Comparison of the β2−/−β4+/+, β2+/+β4−/−, and β2−/−β4−/− mice provides a particularly instructive view into concepts of redundancy and genetic principles. There is at times an apparent conflict arising from the fact that homozygous null mice for many individual genes do not show an obvious phenotype, suggesting there is some redundancy or lack of essentiality for these genes. However, these genes are often evolutionarily conserved between mouse and human, suggesting that they are not dispensable in the natural setting of evolutionary selection. The β2+/+β4−/− mice appear not to have an obvious phenotype in terms of survival and growth, but the β2−/−β4−/− mice have a very severe phenotype, implying there is some redundancy or lack of essentiality for the β4 gene. In contrast, examination of the data from bladder contractility and ion channel function in the superior cervical ganglion demonstrates that there are profound physiological deficits in the β4−/− mice despite their superficially normal growth and survival. This provides an elegant insight into what may be a frequent circumstance in the gene-targeting methodology in the mouse in which the apparent redundancy is superficial and more sophisticated testing in a natural setting as well as other physiological studies might demonstrate that the redundancy is more apparent than real. The data from the mice reported here demonstrate that one can think about a partial and quite low level of function through redundancy as being similar to residual activity for the primary gene product. This limited redundancy may often preserve normal physiology when involving enzymes and pathways as described byKacser and Burns (1981).

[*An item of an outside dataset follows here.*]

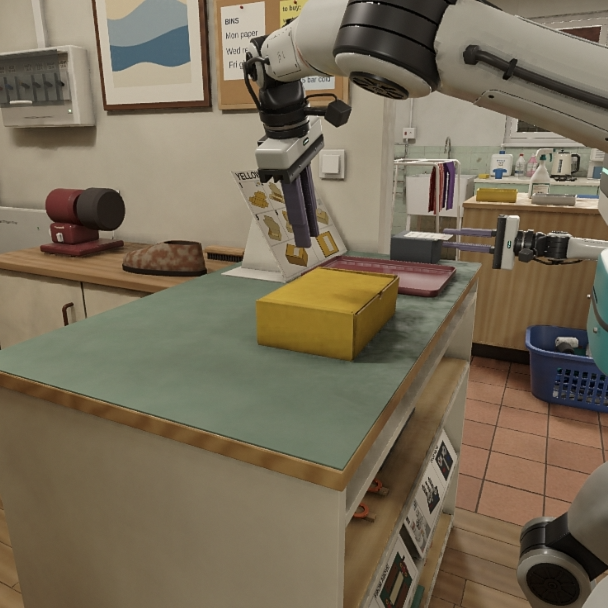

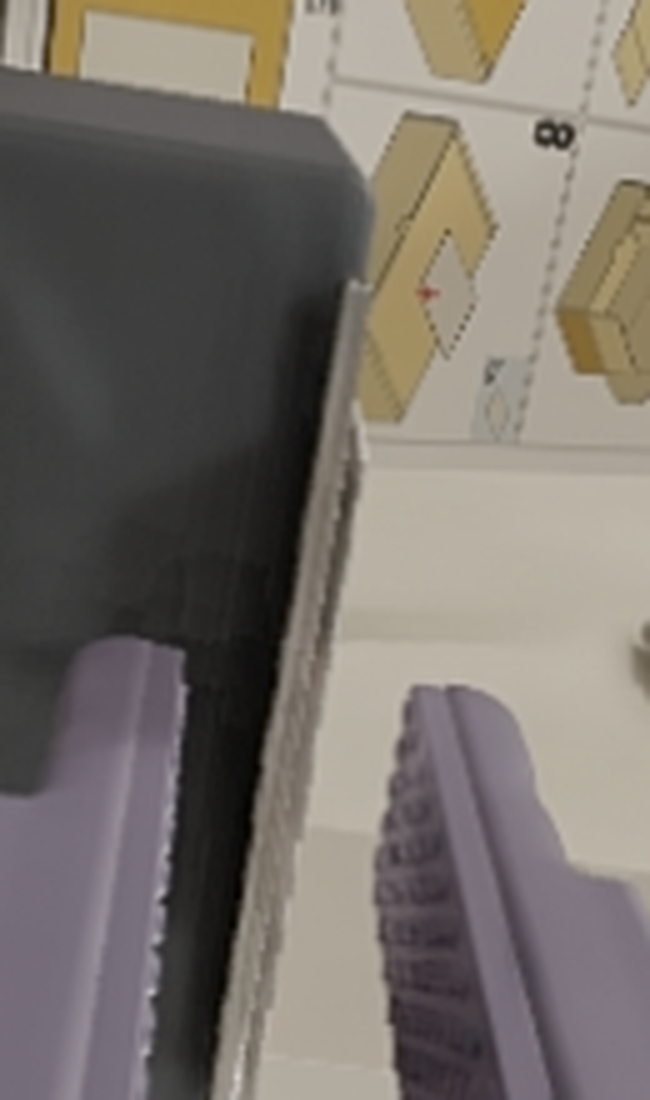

The multiorgan autonomic dysfunction described here for the β2−/−β4−/− mice resembles that described previously in mice deficient for the α3 subunit (Xu et al., 1999). Overall the symptoms observed in the mice are similar to those of the human autosomal recessive megacystis-microcolon-intestinal hypoperistalsis syndrome (MMIHS) (Anneren et al., 1991). The data presented are also instructive in considering possible parallels with the human MMIHS disorder. As we speculated previously, mutations in the α3 nAChR subunit might be the basis of this condition in humans. However, the data for the β4−/− mice make it clear that the human disorder might alternatively be caused by loss-of-function mutations in the β4 subunit. The prune belly syndrome would be another disorder of particular interest regarding the possibility of mutations in various nAChR subunits. This syndrome frequently reflects megacystis in utero resolving by the time of birth, and there are some similarities between prune belly syndrome and MMIHS (Oliveira et al., 1983). Similarly, other human disorders such as congenital mydriasis, intestinal hypoperistalsis, or pseudo-obstruction or other forms of autonomic dysfunction might be caused by varying deficits in neuronal nAChRs.

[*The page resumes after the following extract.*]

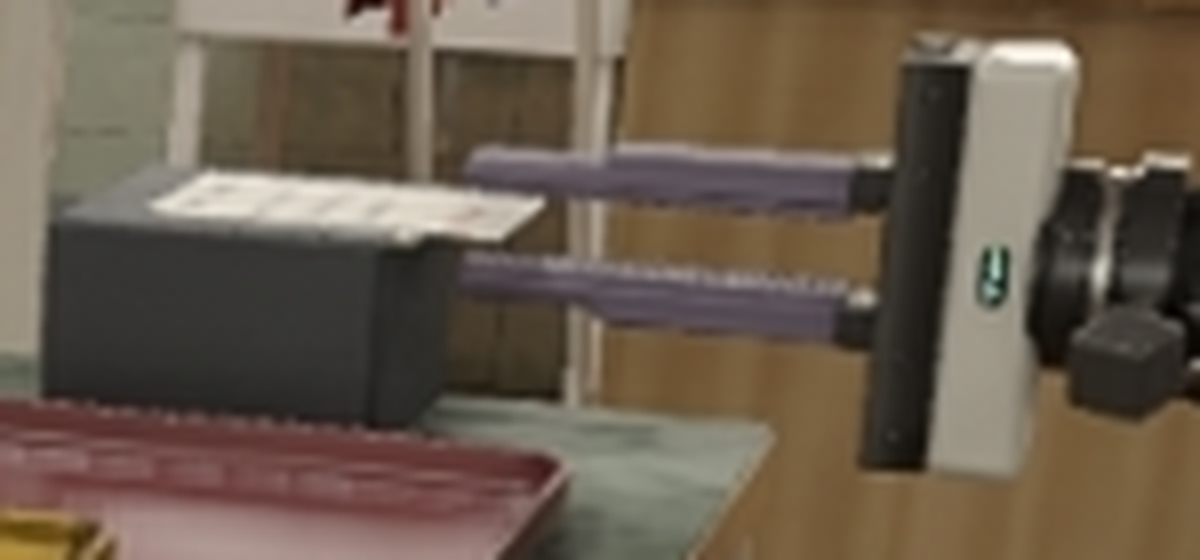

In conclusion, we have shown that the simultaneous absence of the β2 and the β4 subunits alters the autonomic control of several peripheral organs and affects survival and growth. The lack of overt phenotypes in mice lacking either β subunit indicates a partial redundancy between β2 and β4. It is anticipated that the autonomic dysfunction observed in the β2−/−β4−/− mice affects other organ systems such as the cardiovascular system. Because of the high perinatal mortality, investigation of possible CNS dysfunction in the β2−/−β4−/− mice will be feasible only with conditional mutations restricted to the CNS. The β2−/− and the β4−/− single-mutant mice are readily available for behavioral studies in basal conditions as well as during nicotine administration.